Jangka waktu pembayaran secara sukarela tersebut berakhir pada akhir bulan September 1951 dan kemudian diperpanjang lagi sampai 15 Oktober 1951. Namun, diam kenyataannya. Saham-saham yang diajukan itu melewati waktu yang telah ditetapkan. Penyerahan itu berjalan dengan lancar dan saham-saham serta sertifikat-sertifikat yang ditawarkan secara sukarela dapat mencapai jumlah Rp. 8,95 juta (nominal).
Pada tanggal 15 Desember 1951 diumumkan Undang-Undang No. 24 tahun 1951 tentang Nasionalisasi De Javasche Bank N.V. menjadi Bank Indonesia (BI) yang berfungsi sebagai Bank Sentral dan Bank Sirkulasi.

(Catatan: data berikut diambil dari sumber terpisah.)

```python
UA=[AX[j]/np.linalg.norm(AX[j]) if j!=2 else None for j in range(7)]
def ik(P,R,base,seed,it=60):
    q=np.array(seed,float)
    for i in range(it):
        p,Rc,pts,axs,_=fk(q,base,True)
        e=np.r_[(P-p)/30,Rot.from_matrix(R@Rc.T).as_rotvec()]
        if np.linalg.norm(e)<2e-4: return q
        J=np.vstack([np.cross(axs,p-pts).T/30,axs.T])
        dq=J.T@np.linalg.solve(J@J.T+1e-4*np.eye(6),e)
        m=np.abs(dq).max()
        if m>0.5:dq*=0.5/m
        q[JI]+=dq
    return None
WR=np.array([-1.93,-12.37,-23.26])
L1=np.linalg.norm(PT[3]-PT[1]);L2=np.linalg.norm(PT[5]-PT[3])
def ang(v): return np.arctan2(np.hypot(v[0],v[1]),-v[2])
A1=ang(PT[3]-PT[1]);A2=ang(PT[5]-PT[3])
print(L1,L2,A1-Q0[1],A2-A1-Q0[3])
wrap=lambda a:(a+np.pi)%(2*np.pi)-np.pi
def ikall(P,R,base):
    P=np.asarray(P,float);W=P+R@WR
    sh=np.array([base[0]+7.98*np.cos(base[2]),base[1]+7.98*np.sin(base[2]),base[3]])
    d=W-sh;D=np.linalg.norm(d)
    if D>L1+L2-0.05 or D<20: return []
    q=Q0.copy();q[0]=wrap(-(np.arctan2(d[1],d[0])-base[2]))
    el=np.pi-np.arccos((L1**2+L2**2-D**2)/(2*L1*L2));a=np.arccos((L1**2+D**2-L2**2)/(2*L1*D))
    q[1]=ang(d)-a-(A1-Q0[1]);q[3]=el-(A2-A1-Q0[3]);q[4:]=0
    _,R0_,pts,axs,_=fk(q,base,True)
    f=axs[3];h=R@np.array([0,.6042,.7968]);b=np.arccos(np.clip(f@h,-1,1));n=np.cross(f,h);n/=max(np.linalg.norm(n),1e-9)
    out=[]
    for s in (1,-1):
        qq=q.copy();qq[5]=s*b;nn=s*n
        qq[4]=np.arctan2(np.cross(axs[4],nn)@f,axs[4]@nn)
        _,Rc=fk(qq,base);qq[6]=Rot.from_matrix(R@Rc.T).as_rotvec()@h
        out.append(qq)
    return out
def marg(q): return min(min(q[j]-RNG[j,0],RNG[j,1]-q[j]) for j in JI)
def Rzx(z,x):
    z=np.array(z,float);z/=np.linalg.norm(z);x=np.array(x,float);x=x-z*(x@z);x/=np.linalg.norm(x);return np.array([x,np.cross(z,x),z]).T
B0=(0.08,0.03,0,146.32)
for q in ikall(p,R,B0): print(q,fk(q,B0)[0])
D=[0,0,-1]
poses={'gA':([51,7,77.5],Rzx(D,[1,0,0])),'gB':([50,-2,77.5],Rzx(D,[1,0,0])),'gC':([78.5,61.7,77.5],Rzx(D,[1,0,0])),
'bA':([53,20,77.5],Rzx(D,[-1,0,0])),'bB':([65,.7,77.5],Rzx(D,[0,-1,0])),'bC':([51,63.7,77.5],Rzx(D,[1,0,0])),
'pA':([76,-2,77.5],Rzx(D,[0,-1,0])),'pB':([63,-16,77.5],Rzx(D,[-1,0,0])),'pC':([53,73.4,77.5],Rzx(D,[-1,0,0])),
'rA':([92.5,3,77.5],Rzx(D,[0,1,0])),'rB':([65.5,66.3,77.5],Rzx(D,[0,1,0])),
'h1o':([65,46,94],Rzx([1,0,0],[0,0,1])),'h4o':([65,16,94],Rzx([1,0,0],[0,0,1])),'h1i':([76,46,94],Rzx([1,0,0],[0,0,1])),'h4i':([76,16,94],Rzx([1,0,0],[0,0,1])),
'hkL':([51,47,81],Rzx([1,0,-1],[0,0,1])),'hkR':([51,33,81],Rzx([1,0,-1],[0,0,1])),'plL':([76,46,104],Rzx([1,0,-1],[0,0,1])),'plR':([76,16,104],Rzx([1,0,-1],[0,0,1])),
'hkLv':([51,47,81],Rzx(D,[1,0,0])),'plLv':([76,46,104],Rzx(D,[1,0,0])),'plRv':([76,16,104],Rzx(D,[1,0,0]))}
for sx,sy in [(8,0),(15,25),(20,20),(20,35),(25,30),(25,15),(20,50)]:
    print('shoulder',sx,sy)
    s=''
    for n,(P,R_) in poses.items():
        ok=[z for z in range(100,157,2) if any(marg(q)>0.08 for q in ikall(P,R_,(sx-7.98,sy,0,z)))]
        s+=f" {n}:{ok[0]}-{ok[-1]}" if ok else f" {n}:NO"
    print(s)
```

Undang-undang tersebut diperkuat lagi dengan dikeluarkannya Undang-Undang No. 11/1953 dan Lembaran Negara No. 40. Dengan UU dan Lembaran Negara tersebut dikeluarkan UU Pokok Bank Indonesia yang mulai berlaku tanggal 1 Juli 1953. Dengan dikeluarkannya UU Pokok Bank Indonesia itu, semakin kukuhlah Bank Indonesia sebagai Bank milik Pemerintah RI. Dalam UU pokok BI tersebut, modal BI ditetapkan sebanyak Rp. 25 juta, dan bertindak sebagai bank sentral dan bank sirkulasi. Kegiatan-kegiatan De Javasche Bank sebagai bank biasa dan dagang diserahkan kepada bank-bank lain yang ditunjuk dengan undang-undang. Jabatan presiden diganti dengan Gubernur, Menteri Keuangan, Perekonomian dan Gubernur Bank Indonesia adalah Dewan Moneter yang membawahi Direksi. Kebijaksanaan moneter ditentukan oleh dewan, sedangkan direksi bank bertindak sebagai pelaksana. Dewan komisaris ditiadakan dan diganti dengan dewan penasihat yang memberikan nasihat kepada dewan moneter.
Dalam masa sistem Ekonomi Terpimpin, semua bank yang dikuasai oleh Negara disatukan dengan nama Bank Negara Indonesia, ditambah dengan nomor unit. Pada bulan Agustus 1965, Bank Indonesia menjadi Bank Negara Indonesia Unit I.